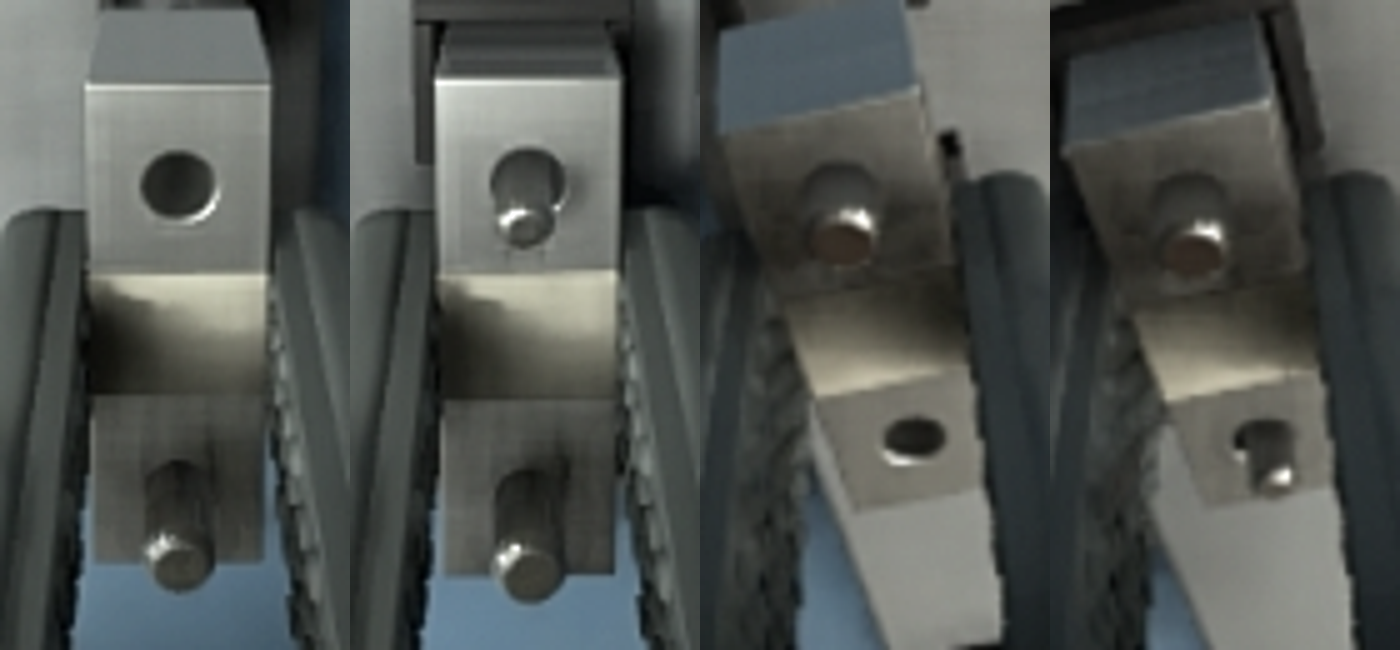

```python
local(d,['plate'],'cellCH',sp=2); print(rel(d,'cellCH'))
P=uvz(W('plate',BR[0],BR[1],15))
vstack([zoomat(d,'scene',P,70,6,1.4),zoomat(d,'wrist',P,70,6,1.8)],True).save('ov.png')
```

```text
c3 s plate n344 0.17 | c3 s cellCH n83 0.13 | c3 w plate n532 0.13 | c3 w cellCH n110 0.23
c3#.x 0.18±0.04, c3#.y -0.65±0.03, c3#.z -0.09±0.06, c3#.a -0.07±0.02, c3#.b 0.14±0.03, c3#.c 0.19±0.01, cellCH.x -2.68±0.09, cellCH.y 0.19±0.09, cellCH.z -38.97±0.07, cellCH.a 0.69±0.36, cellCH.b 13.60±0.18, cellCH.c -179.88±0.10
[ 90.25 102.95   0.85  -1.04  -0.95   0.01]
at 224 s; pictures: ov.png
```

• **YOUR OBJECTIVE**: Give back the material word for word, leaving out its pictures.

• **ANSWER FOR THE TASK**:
```python
local(d,['plate'],'cellCH',sp=2); print(rel(d,'cellCH'))
P=uvz(W('plate',BR[0],BR[1],15))
vstack([zoomat(d,'scene',P,70,6,1.4),zoomat(d,'wrist',P,70,6,1.8)],True).save('ov.png')
```

```text
c3 s plate n344 0.17 | c3 s cellCH n83 0.13 | c3 w plate n532 0.13 | c3 w cellCH n110 0.23
c3#.x 0.18±0.04, c3#.y -0.65±0.03, c3#.z -0.09±0.06, c3#.a -0.07±0.02, c3#.b 0.14±0.03, c3#.c 0.19±0.01, cellCH.x -2.68±0.09, cellCH.y 0.19±0.09, cellCH.z -38.97±0.07, cellCH.a 0.69±0.36, cellCH.b 13.60±0.18, cellCH.c -179.88±0.10
[ 90.25 102.95   0.85  -1.04  -0.95   0.01]
at 224 s; pictures: ov.png
```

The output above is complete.